The BBC turned to The Student Room to get an insight into the sector and how students are feeling about rising tuition fees. Hannah Morrish, our Student Choice and Higher Education Lead, featured on BBC news where she was interviewed by Simon McCoy on the topic of rising university fees and student debt.

Hannah talks to the BBC about rising university tution fees“Many students using The Student Room are questioning whether going to university is worth the investment”, Hannah told the BBC, “Recent research from our annual Options 2017 report revealed 61% of students thought university was too expensive for them so didn’t apply.”

There is no doubt that university is expensive with recent figures from the Institute for Fiscal Studies, stating the average debt students accumulate is over £50K, almost £6k of which is interest alone.

In her interview, Hannah highlighted a lot of students don’t realise they start accruing interest from the moment their first student loan instalment is paid into their bank accounts, not when they finish their studies. Communication and the right information is a key factor in ensuring students are making an informed choice when it comes to university.

But there is good news for the sector too. An encouraging factor is the recent support for students from lower-income families, Hannah explains:

“There has been a really strong initiative across the UK around encouraging those students from poorer backgrounds to access higher education.”
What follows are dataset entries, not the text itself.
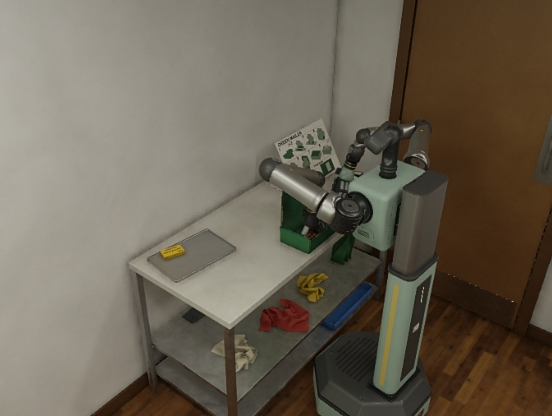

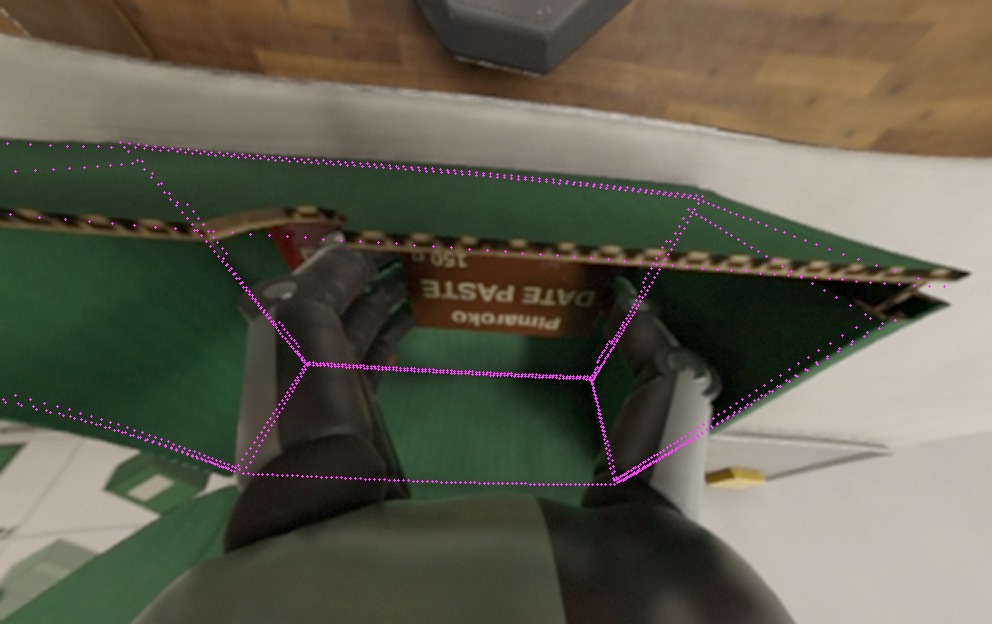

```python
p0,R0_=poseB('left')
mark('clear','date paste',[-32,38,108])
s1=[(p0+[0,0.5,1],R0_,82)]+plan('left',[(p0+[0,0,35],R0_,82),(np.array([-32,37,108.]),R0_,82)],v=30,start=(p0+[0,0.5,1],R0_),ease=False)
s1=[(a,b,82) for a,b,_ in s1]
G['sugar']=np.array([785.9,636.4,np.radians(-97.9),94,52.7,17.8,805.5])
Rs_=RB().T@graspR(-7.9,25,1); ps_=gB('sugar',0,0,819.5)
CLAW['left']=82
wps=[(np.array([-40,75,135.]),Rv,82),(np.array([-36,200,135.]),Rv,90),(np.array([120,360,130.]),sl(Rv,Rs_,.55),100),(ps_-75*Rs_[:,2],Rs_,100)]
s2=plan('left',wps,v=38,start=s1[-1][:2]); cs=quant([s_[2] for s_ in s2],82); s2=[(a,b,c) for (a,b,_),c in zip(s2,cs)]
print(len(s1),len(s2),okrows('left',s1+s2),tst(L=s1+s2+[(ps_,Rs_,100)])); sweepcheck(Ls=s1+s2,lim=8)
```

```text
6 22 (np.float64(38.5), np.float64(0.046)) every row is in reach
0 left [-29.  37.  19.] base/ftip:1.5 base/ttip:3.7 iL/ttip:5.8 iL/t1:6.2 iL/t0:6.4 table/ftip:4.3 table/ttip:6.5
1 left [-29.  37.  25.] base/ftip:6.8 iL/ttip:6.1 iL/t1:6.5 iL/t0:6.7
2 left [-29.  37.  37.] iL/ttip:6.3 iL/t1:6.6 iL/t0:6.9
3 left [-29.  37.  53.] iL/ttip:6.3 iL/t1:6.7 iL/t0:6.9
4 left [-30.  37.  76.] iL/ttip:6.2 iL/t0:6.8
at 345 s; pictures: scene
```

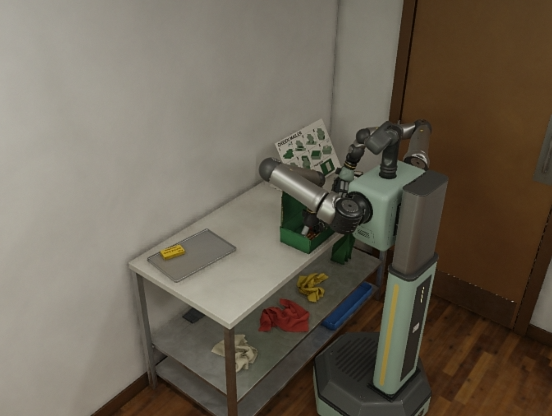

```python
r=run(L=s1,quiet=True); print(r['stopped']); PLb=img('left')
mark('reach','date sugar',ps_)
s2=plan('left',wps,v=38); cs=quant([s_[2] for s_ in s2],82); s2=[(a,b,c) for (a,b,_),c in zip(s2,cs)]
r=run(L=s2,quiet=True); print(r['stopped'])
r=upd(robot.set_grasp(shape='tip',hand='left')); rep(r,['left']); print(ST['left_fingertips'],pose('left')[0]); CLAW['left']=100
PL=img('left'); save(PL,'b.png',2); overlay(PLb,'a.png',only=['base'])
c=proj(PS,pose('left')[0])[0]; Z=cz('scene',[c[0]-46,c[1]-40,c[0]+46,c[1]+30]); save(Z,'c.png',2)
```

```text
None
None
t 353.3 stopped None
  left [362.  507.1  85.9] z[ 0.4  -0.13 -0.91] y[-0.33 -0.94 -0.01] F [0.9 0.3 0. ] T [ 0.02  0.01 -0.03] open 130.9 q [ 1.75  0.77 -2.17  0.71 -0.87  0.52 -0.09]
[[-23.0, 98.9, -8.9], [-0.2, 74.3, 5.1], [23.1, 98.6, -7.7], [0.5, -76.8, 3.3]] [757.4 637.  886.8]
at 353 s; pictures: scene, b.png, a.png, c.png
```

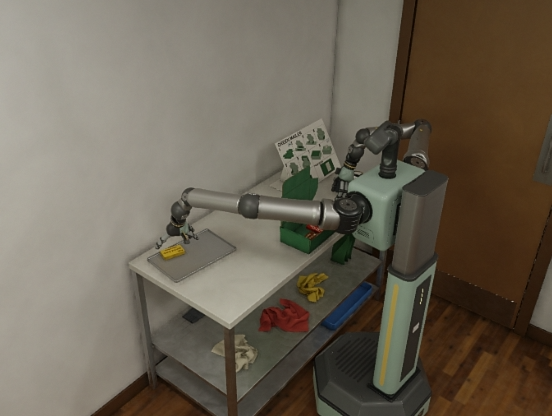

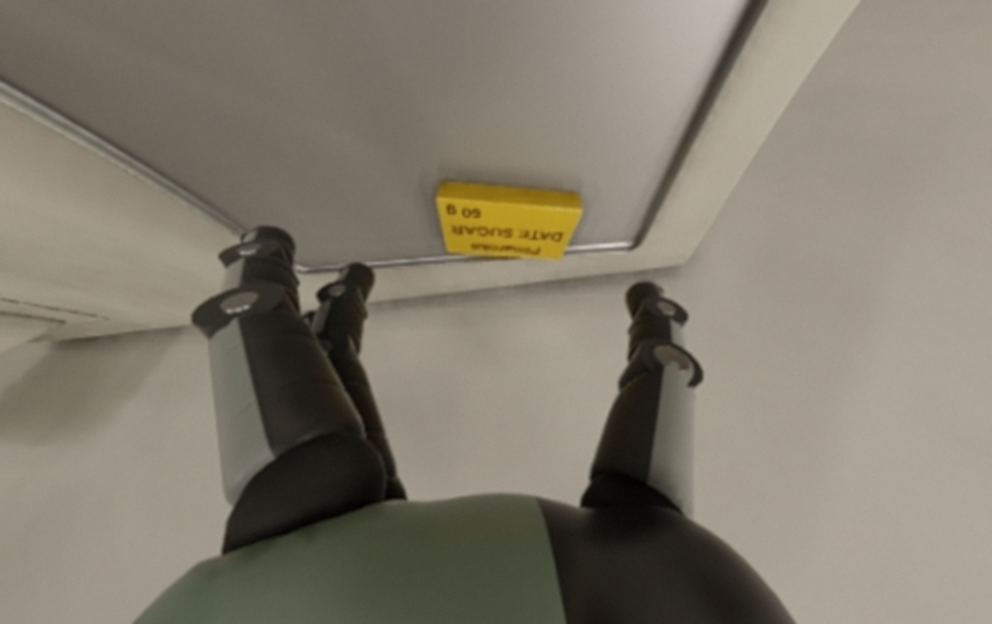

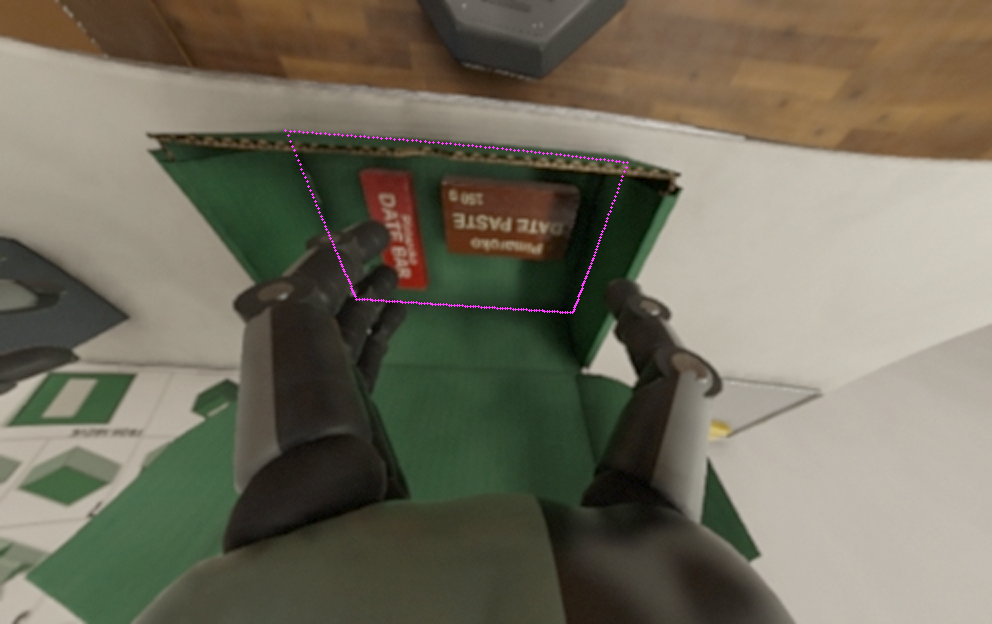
Although there are concerns around the drop-out rate for this group, research tells us students from lower-income families can’t be characterised as timid or nervous. Findings from our report, how widening participation (WP) students think, feel and behave tells us their social and educational aspiration is greater than their non-WP counterparts and they demonstrate an admirable robustness and determination.

Despite the daunting concept of student debt, many students are still seeing the value in university education. Our 2017 Options report revealed, of students in school or college, those considering university are the most confident their choice will lead to their dream job.

During her interview, Hannah encouraged students to think about their future and highlighted that graduates are more likely to be in employment with a higher salary than those that haven’t gone to university (according to the Department of Education.)

But for those looking to work in the NHS, the recent withdrawal of bursaries from courses such as midwifery, physiotherapy and nursing has negatively affected recruitment. Hannah told the BBC the landscape is changing, where these courses were often oversubscribed, 2017 has seen a drop-in applications with many previously-NHS-sponsored-courses appearing in Clearing.

The question of value for money can only be answered by the individual. Hannah’s key takeaway from our research isn’t whether university is worth the investment but that just having a degree isn’t enough anymore, students need to invest in themselves as well as their course.

“Students need to really consider their full university experience by looking to upskill in other areas whilst studying, such as volunteering, working, doing an internship or doing a year in industry, to ensure they are more employable when it comes to graduation.”

Most UK institutions offer extra support, such as bursaries that students can automatically be assessed for via student finance. Students worried about the cost of university can seek advice on websites such as The Student Room and Student Finance. It’s important to communicate support is available and encourage students in your institution to get the most out of their investment and university experience.